Cultivate critical thinking among learners to enhance learning

Students at a book fair recently. Students learn from each other during their meetings and activities. (File)

One of the most difficult aspects of teaching is ensuring that your students are actually evaluating the information, rather than just regurgitating it back to you. Little wonder, most students can barely remember salient aspects of the content they have studied in recent past, much less apply the knowledge.

One of the ways to cultivate a rich learning culture is to develop critical thinking- a gift that will keep giving. As a matter of fact, the earlier students cultivate critical thinking, the more skilled they will be at producing sophisticated, thoughtful analyses of the challenges they face. That being said, what is critical thinking and how can we help learners to develop it?

Describing critical thinking as merely thinking clearly or rationally is an oversimplification. It’s about thinking independently- formulating your own opinions and drawing your own conclusions. This should happen regardless of outside influence. It’s about the discipline of analysis, and seeing the connections between ideas.

The best part is that teaching this skill doesn’t require hours of lesson planning. You don’t need special equipment or guest speakers. All you need are curious and open minds, along with a few strategies.
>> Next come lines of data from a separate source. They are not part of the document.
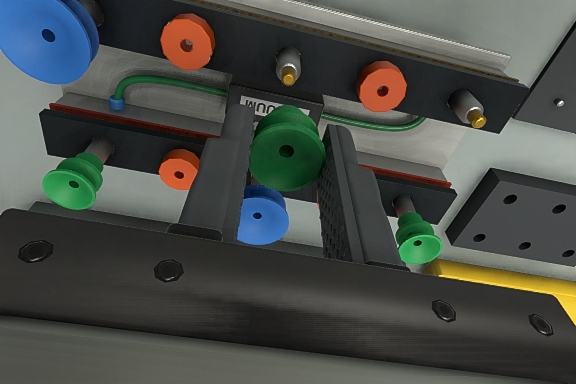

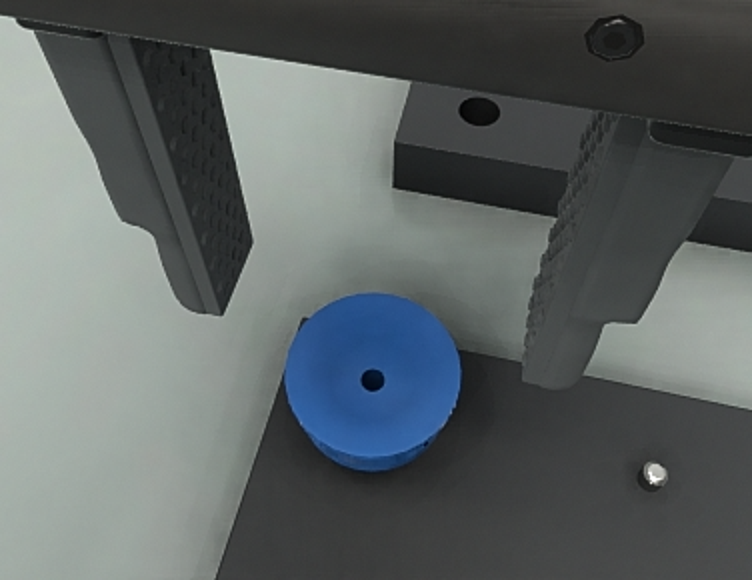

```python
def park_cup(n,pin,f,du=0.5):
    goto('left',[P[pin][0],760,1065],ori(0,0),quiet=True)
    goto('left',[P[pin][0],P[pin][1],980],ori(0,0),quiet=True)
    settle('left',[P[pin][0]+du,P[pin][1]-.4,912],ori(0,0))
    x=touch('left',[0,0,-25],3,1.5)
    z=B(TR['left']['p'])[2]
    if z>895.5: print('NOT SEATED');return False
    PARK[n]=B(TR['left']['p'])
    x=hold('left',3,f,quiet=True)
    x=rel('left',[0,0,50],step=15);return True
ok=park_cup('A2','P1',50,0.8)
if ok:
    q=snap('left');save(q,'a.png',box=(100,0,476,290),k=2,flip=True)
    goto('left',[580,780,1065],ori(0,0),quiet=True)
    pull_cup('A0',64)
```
Instead of simply throwing the topic to the students, you might want to consider using guided discovery. This is the simplest foray into critical thinking. This can be done by developing essential questions that inspire a quest for knowledge and problem-solving. When you pose your question to students, encourage brainstorming. Have both small groups and big open discussions where students can dissect and discuss questions.

Second to this is creating a foundation. Students cannot think critically if they do not have the information they need. Begin any critical thinking exercise with a review of related information. This ensures they can recall facts pertinent to the topic. These may stem from things like: reading assignments and other homework, previous lessons or critical thinking exercises, a video or a text.

In addition, a great part of critical thinking is having information fluency, which involves knowing when to pursue and when to discard information. Students must learn to amass the appropriate knowledge to inform that thinking. Mastering the proper use of information is crucial to our students’ success in school and in life. It’s about learning how to dig through knowledge in order to find the most useful and appropriate facts for solving a problem.

You may also need to utilize peer groups. There always seems to be a comfort in numbers. Digital kids thrive on environments where critical thinking skills develop through teamwork and collaboration. Show kids their peers are an excellent source of information, questions, and problem-solving techniques.

Another thing you can try out is encouraging learners to sketch what they have learnt in plain diagrams or using info graphics. We are inherently visual learners. While it can be challenging to effectively communicate an idea without words, translating thoughts to picture form will encourage learners to think using a different mental skill set. It’s a great way for them to become truly invested in an idea.

There are many other ways to foster critical thinking among our learners, but these are the ones that have made the biggest impact for me. Critical thinking is a key skill that our students need to have in order to become life-long learners and self-advocates for themselves.